Não servindo o Senado senão para anular o sufrágio universal, nada mais democrático que eliminá-lo, junto à instituição da presidência, órgãos da reação concentrada dos capitalistas.

Para Trotsky, portanto, as consignas democrático radicais possuem uma articulação estratégica indissolúvel com a teoria da revolução permanente, devendo culminar na destruição do poder burguês. Neste marco, uma Assembléia Constituinte com estas características, ao questionar a casta no Senado, assim como da Câmara e da presidência, e conduzir os trabalhadores à conclusão de que ela não pode cumprir sequer seus “preceitos democráticos”, facilitam a ligação entre o questionamento da casta que administra este sistema ao questionamento das relações que compõem o próprio sistema capitalista.

Aqui encontramos uma dialética entre defesa e ataque: ao dinamizar a tática de frente única operária contra a ofensiva dos capitalistas, permitem servir de “ponte que conduz do capitalismo ao socialismo”, nos dizeres de Lênin.

Uma nova Constituinte pela luta que conduza a um novo poder dos trabalhadores

Por longínquo que pareça defender hoje sobre a necessidade de abolir o Senado, ela faz parte do arsenal estratégico marxista na batalha contra a opressora ordem burguesa, seu órgão executivo e também o judiciário. Cumpre perguntar-se: por que o futuro de milhões deve estar nas mãos de um punhado de Aécios, Caiados e Sarneys? O que bandidos políticos milionários como estes corruptos senadores podem oferecer de progressista, quando voltam a encenar – de maneira mais contida – o espetáculo de conservadorismo que consolidará o golpe institucional da direita?

O Senado de nada serve senão para perpetuar a opressão e exploração dos trabalhadores, das mulheres e da juventude.
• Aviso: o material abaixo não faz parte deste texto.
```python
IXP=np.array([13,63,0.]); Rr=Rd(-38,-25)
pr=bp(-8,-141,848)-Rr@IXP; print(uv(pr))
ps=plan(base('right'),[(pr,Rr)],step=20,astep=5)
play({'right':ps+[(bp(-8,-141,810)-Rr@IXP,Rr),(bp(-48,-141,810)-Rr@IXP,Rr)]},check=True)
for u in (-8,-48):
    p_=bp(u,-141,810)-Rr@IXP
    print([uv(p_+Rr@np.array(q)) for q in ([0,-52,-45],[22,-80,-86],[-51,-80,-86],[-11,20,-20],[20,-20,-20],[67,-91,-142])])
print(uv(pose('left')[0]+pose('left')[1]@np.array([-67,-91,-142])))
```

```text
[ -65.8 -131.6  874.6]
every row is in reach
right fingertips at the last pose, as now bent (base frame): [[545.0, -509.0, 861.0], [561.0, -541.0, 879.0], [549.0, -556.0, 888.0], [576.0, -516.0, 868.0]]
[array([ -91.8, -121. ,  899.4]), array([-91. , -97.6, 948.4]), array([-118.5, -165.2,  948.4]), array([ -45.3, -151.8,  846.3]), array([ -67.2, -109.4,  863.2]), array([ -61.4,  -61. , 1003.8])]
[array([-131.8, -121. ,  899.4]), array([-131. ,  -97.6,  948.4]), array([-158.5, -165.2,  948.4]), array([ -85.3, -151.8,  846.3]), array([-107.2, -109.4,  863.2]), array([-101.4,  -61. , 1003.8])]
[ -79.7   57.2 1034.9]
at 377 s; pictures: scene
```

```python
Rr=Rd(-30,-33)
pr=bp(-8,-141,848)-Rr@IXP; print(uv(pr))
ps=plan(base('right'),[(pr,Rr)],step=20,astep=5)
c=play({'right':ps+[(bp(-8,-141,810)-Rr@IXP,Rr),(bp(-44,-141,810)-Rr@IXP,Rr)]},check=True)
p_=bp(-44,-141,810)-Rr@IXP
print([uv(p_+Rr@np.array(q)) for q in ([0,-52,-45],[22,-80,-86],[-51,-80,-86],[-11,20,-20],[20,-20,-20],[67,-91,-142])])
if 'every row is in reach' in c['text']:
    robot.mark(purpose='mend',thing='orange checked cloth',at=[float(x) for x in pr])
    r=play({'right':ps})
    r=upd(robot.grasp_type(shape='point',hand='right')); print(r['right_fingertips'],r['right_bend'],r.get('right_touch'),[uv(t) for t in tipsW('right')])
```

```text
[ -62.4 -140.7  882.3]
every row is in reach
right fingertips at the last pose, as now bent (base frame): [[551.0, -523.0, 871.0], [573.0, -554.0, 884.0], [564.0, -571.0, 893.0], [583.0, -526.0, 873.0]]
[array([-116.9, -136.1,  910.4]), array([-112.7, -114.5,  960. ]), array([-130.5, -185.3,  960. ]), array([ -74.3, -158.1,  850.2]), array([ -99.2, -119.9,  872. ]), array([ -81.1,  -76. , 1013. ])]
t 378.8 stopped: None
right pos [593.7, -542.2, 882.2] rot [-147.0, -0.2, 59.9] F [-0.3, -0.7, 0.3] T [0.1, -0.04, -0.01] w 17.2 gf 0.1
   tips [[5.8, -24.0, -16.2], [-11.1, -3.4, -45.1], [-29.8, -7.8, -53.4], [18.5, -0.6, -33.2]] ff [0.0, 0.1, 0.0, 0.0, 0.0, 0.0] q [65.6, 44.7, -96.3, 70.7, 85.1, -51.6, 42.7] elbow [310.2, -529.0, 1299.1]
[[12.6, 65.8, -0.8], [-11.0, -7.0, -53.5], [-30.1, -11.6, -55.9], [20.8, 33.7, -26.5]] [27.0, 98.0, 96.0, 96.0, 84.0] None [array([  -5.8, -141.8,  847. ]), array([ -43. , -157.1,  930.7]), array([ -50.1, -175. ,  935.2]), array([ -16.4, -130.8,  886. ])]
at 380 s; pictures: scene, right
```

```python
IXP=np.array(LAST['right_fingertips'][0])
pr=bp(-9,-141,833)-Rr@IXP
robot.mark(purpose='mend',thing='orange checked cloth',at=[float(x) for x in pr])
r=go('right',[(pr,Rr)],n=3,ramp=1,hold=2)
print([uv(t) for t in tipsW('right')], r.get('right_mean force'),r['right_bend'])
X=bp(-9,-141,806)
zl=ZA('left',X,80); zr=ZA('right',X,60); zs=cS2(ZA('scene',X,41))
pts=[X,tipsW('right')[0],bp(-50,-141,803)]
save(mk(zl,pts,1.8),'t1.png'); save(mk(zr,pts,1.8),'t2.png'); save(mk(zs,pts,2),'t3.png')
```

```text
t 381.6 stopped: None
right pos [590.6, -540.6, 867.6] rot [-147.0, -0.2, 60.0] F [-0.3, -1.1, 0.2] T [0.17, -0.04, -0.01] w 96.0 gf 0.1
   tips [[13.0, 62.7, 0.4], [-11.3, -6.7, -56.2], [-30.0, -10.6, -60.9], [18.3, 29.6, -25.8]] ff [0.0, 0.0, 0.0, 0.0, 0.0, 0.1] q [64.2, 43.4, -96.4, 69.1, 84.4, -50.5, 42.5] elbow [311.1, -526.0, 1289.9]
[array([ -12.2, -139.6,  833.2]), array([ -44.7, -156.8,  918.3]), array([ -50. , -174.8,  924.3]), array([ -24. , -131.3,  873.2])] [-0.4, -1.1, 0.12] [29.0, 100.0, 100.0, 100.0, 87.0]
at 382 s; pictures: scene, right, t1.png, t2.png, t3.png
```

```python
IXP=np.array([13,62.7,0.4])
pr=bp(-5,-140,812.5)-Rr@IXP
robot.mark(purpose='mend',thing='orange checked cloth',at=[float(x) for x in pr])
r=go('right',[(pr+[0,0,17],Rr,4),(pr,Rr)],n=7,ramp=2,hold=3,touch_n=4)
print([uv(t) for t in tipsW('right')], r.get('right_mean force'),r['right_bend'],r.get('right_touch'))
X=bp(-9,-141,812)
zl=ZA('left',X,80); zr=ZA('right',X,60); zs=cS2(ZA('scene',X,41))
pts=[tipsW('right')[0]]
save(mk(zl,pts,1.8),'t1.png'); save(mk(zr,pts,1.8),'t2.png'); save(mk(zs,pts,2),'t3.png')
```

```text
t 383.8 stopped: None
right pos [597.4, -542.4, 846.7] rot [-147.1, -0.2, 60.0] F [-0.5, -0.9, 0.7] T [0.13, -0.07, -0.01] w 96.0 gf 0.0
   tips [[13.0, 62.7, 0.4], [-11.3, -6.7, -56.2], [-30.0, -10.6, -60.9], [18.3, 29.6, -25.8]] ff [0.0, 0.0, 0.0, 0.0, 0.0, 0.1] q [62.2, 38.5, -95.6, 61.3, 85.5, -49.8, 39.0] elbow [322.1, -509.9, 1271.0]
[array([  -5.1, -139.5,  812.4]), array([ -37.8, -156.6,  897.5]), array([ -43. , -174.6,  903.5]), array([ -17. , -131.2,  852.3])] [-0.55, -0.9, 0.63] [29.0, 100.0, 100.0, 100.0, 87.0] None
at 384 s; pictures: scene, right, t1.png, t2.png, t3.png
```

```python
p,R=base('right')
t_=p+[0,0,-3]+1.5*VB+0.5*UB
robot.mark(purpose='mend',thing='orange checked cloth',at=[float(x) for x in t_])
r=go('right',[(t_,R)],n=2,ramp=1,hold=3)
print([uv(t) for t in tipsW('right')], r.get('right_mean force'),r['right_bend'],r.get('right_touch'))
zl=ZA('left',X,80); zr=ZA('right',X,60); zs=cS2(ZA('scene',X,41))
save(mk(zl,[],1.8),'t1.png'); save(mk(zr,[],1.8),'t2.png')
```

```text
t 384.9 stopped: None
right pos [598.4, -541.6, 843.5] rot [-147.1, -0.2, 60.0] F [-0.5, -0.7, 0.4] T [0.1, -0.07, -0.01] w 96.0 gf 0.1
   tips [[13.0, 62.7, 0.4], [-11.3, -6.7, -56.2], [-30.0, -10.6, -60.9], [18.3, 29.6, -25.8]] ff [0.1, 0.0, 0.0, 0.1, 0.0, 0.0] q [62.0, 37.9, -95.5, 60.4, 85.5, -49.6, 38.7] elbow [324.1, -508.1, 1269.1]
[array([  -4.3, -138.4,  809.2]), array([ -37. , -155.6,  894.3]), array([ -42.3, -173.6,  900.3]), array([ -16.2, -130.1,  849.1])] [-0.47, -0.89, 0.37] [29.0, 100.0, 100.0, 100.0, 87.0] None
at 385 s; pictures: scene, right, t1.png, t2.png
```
Não é uma utopia lutar por aboli-lo; é uma necessidade urgente. O MRT vem levantando com força a necessidade de impor pela luta dos trabalhadores uma nova Constituinte que questione a casta política da democracia dos ricos e mostre a aberração que é, e não fortalecer as mesmas instituições burguesas com políticas como a de "eleições gerais" que defende parte da esquerda. Sua força, ligada a uma estratégia transicional anticapitalista, seria um verdadeiro desafio ao trabalho da direita e dos militares em 1988.